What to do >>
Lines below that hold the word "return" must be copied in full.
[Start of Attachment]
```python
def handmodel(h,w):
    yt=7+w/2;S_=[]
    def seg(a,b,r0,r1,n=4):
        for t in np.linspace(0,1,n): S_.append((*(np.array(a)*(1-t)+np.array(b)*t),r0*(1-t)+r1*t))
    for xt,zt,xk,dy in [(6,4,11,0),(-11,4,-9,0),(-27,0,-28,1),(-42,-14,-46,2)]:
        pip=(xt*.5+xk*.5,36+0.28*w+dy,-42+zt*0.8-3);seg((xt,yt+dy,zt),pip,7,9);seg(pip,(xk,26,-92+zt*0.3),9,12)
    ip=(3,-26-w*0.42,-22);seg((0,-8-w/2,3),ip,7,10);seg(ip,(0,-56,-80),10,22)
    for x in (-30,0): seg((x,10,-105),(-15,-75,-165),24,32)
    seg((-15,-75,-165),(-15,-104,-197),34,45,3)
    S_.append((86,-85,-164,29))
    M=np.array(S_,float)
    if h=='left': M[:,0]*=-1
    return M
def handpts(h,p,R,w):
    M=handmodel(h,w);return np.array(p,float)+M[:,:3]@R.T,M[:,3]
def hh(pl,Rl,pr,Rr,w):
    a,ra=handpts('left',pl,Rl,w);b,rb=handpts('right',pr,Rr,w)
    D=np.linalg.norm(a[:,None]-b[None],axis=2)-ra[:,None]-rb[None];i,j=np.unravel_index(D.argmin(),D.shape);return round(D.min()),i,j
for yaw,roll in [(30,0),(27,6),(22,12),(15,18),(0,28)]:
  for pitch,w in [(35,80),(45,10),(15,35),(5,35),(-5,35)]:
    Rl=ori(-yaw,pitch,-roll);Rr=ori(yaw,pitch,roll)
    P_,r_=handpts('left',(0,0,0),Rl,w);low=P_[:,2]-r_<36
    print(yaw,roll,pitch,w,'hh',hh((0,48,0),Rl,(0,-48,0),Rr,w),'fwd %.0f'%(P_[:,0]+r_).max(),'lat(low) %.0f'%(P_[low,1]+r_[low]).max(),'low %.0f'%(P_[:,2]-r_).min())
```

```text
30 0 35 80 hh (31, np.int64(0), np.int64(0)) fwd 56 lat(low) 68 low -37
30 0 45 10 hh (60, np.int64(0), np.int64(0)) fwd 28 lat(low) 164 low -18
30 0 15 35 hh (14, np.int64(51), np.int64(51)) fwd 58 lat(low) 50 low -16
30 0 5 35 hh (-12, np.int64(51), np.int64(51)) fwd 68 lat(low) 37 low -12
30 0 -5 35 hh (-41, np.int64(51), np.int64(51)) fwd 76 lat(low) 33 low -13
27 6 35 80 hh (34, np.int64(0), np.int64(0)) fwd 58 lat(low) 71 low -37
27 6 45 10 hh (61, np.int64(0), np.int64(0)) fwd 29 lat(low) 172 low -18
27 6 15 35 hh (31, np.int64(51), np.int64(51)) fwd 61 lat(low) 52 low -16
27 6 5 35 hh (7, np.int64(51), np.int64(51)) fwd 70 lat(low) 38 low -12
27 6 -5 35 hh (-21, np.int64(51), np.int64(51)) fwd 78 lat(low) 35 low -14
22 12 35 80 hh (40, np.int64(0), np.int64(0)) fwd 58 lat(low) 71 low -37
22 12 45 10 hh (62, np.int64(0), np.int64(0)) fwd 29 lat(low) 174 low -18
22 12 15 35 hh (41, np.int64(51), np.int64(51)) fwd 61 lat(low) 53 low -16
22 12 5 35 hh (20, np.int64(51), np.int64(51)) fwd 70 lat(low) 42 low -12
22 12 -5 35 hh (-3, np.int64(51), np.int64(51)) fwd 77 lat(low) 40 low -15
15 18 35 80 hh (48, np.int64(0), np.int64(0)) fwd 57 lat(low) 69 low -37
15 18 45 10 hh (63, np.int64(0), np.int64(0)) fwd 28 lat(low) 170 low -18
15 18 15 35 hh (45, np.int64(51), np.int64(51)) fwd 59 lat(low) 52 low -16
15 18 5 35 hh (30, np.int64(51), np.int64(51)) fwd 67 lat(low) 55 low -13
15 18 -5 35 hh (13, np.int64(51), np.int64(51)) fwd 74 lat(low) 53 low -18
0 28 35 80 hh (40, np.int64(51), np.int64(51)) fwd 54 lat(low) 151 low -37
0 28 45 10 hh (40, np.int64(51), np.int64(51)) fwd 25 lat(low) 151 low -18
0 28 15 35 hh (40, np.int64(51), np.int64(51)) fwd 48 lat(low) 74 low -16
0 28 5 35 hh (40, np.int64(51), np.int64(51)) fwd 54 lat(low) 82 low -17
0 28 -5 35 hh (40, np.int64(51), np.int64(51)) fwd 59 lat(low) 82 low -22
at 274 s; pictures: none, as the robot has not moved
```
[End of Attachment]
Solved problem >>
    return M
    M=handmodel(h,w);return np.array(p,float)+M[:,:3]@R.T,M[:,3]
    D=np.linalg.norm(a[:,None]-b[None],axis=2)-ra[:,None]-rb[None];i,j=np.unravel_index(D.argmin(),D.shape);return round(D.min()),i,j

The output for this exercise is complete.